Female, 29, staff member of the China National Nonferrous Metals Import & Export Corporation (CNIEC), graduate of the archive department of Renmin University of China. From: Beijing.
After dinner on June 3, 1989, Su was outside when she saw the mounting tension in the streets. As an only child, she was worried about her mother who was home by herself, having recently lost her own father as well as her husband. Su called her mother to say that she would come over to her house to keep her company. Her mother told her not to come, but Su, who loved her mother deeply, could not stop worrying and decided to bicycle there. On her way there, she was stopped at the southern side of the intersection at Nanlishi Road as martial law troops armed with submachine guns were firing into the crowds on the roadside. Su was shot in the chest. She was taken first to the Beijing Children’s Hospital, and then to the People’s Hospital, where she died.
Su’s mother, Gao Jie (高捷), is a member of the Tiananmen Mothers.
In 1987, my father, an old revolutionary, died, and in 1988, my husband died from sickness too.
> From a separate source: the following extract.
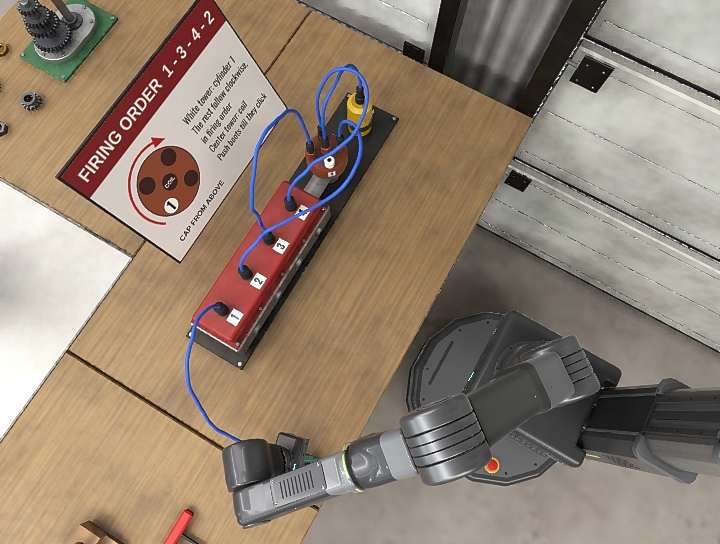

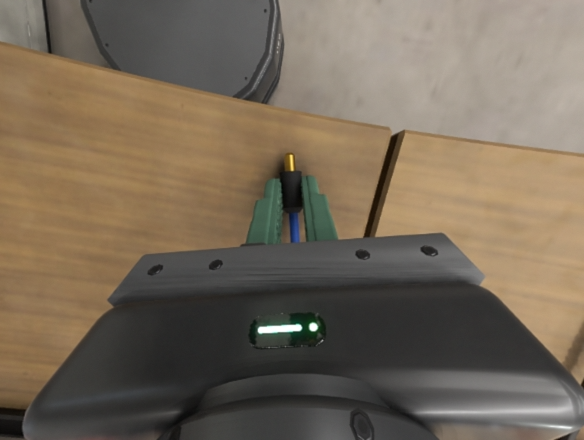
With one enormous blow after another, my life was in utter chaos. I was overwhelmed by sadness every day, and my daughter, my only child, was very worried when she saw the mental state I was in. She came often, to help me see my way through it and to comfort me. She always made time to be with me. It was only when I saw her that I felt there was still joy in life, still hope for the future, that I was not so alone. I never thought that this little piece of hope would also be crushed into pieces by life. . . .
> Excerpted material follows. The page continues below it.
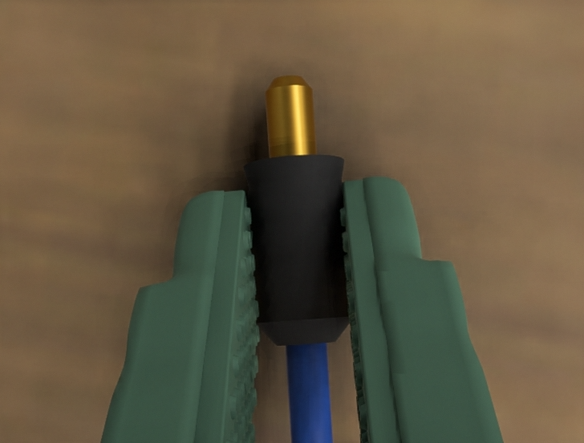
The white-haired sending off the black-haired, how can anyone bear it? In these 20 years, I’ve lived in the purgatory of the loss of my daughter, spending my days in tears, having little desire to eat, and with my health deteriorating.
There is not a single moment when I don't miss her. Countless times she has appeared in my dreams in tears, saying, "Mother, I have died an unjust death. I want to live so that I can take care of you." Every year on Qing Ming festival, I go to sweep her grave. When I stand in front of her grave, I think: I can visit her now. But after I die, who will come to visit us?
What makes me even angrier is that after the sudden death of my daughter, the Party and the government that I had always trusted treated me like a dangerous element. On “sensitive” days, my house is under surveillance and my freedom of movement is restricted. Countless times I have screamed in my heart: What have we done wrong that my daughter had to die in the prime of her life, that I am to spend my dying days alone without comfort and care, that I am seen as an alien? I will fight for what is right, and I have no fear.
In these long 20 years, through countless sleepless nights, as the victim of an injustice, I have not stopped reflecting. June Fourth is the misfortune of my family, and also the misfortune of the entire people. A responsible people's government should have the courage to face facts and truth, to return innocence to the dead, and to uphold justice in history. I demand that the government publish the truth of June Fourth, compensate and apologize to the families of victims, and hold the chief perpetrators legally accountable. But time passes, year by year, and my hope is unfulfilled, year after year. The government has never provided any positive response. Now I am very sick, but I have not given up. I firmly believe that justice and conscience in humanity will not be completely wiped out. I firmly believe that I will live to see the day when justice is done.